En más de una ocasión me han dicho que dentro de los miles de problemas que azotan México la informalidad no es uno de ellos; que más que un problema, es una realidad. En los hechos, las decisiones de política pública muestran que en efecto la informalidad no es considerada como un asunto que se tenga que atender. El problema no es únicamente económico; va más allá de cuántos contribuyen o cuántos reciben subsidios. Es un problema con muchas aristas que incluye una política y una más relevante, la social.
Ayer salieron los datos más recientes de la ENOE. La tasa de informalidad del segundo trimestre de 2023 fue 55.2% de la población ocupada, menor al 55.7% del mismo periodo del año pasado; pero en valores absolutos, en personas, hay más de 284 mil personas en la informalidad en solo un año.

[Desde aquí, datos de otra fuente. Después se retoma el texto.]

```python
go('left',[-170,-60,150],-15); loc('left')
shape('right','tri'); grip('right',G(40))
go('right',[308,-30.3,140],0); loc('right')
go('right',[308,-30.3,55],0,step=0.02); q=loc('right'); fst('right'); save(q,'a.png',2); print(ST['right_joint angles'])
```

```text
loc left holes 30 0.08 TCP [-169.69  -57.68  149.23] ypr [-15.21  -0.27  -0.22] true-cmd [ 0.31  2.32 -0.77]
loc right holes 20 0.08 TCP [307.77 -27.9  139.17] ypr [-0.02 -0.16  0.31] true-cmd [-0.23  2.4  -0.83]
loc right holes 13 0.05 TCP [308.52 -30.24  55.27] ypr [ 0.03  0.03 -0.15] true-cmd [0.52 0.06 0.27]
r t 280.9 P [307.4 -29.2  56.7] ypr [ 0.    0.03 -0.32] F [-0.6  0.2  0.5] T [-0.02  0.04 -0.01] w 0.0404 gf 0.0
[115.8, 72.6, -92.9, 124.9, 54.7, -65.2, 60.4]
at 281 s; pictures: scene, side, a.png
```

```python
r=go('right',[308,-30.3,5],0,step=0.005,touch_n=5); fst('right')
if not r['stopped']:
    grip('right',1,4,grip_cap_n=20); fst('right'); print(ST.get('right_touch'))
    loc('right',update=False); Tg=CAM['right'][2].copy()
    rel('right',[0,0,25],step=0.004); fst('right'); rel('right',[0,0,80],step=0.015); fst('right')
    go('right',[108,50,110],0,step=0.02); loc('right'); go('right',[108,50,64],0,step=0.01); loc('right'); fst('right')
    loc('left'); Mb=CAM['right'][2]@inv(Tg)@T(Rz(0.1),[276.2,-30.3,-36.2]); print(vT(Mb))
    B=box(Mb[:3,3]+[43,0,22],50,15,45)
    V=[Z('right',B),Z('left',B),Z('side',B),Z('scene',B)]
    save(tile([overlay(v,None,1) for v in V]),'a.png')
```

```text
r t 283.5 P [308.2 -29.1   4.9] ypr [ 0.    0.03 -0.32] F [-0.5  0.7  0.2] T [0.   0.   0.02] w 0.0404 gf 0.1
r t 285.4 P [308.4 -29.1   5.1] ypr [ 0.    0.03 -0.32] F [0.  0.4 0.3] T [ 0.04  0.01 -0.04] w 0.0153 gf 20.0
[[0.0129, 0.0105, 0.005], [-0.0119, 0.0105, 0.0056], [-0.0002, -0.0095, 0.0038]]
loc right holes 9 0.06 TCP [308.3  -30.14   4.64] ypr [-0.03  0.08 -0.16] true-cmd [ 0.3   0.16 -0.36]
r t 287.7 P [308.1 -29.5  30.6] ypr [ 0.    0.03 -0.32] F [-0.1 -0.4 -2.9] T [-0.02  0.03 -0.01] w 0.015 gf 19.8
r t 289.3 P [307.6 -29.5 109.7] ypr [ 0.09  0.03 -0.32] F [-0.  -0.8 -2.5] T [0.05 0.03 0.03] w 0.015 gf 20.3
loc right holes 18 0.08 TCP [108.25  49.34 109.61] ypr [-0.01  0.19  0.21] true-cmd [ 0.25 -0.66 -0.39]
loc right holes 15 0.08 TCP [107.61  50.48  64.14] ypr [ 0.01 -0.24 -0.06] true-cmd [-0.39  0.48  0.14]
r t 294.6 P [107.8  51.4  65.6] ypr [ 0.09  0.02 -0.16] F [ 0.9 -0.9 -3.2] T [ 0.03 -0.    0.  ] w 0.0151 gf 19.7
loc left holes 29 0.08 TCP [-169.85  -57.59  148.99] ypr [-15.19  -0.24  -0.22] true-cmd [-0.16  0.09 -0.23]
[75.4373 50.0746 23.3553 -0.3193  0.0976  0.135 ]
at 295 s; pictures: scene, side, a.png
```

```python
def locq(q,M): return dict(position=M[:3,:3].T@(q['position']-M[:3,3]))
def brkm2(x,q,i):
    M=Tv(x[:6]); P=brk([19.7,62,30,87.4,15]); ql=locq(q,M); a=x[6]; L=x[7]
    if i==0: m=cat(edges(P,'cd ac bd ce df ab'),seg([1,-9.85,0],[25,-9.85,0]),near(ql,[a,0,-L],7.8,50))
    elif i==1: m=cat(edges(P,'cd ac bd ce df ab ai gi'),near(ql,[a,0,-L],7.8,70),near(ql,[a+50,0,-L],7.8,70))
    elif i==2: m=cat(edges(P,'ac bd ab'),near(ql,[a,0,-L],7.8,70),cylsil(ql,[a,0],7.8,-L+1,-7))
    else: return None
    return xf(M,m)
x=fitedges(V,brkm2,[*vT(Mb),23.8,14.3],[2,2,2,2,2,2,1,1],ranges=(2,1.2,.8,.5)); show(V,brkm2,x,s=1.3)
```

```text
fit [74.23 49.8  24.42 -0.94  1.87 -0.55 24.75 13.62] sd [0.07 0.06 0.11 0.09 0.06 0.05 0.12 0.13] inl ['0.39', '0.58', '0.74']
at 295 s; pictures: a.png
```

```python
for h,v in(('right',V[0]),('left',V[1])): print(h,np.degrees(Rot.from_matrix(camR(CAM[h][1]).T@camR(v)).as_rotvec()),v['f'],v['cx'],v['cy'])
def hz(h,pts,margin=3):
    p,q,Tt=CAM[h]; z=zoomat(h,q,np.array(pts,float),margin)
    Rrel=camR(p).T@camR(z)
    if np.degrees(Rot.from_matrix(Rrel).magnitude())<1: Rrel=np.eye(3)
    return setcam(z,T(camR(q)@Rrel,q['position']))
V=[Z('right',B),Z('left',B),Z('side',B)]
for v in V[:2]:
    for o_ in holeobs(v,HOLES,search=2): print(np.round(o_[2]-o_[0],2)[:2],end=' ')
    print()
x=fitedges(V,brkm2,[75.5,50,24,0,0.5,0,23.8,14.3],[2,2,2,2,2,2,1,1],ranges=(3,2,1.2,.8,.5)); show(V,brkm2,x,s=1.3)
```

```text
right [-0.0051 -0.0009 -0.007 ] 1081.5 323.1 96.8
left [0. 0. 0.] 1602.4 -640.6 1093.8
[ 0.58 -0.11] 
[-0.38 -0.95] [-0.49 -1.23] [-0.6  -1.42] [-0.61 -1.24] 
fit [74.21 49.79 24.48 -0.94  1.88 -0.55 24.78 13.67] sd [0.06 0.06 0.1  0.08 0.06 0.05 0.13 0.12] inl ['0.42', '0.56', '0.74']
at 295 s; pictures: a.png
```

Sería incapaz de argumentar con la solidez con la que lo hace Santiago Levy en su artículo más reciente publicado en Nexos en coautoría con Luis Felipe López-Calva las razones tras la importancia —o la gravedad— de la existencia de este sistema dual en el que conviven la informalidad con la formalidad.
Si bien ambas condiciones conviven, la realidad es más compleja. Un trabajador no es solo formal o solo informal, al igual que una empresa puede moverse entre ambos mundos. Los trabajadores pueden tener un empleo formal y otros informales para complementar su ingreso, o moverse, como es muy común, entre la formalidad y la informalidad a lo largo de su vida laboral. Como la informalidad no es en estricto sentido ilegal, las empresas pueden ser formales y tener trabajadores informales. Los costos y los beneficios de cada status son distintos en el tiempo y en función de las condiciones de cada trabajador o empresa. El problema es de arquitectura institucional.
Pero esa arquitectura institucional parte de un acuerdo social, quizás tácito, en el que hay dos tipos de trabajadores distintos y la distinción no radica en su afiliación o no a un sistema de seguridad social, sino en el salario al que podrán acceder, las posibilidades de crecimiento laboral y el acceso a ciertas prestaciones y servicios. Esas diferencias han tratado de paliarse con parches regulatorios e institucionales evitando resolver el problema de origen.
Los trabajadores formales, por definición, obtienen ciertas prestaciones a partir de sus contribuciones y las de sus patrones —en caso de los trabajadores subordinados— a la seguridad social, pero en un país con más de la mitad de personas que trabajan haciéndolo desde la informalidad tienen que surgir mecanismos alternativos para dotar de servicios como salud, pensiones, cuidados, entre otros, a la población informal. Es un remedio insuficiente para un gran mal.
Este acuerdo tácito que ha repercutido en un sistema laboral y contributivo dual ha estado acompañado de los incentivos inadecuados, como muestra la caída en productividad a la que hacen referencia Levy y López-Calva. No ha sido suficiente mejorar la escolaridad, ni contar con mayor acceso a salud, tampoco participar en la región comercial más importante del mundo, ni haber invertido a la par que otros países para siquiera mantener la productividad. Hemos hecho todo eso y la productividad ha caído.
Estamos ya en época electoral. Los aspirantes a gobernar este país deberían de saber que para resolver los problemas estructurales hace falta algo mucho más complejo que tener recursos. El problema es de origen, es estructural.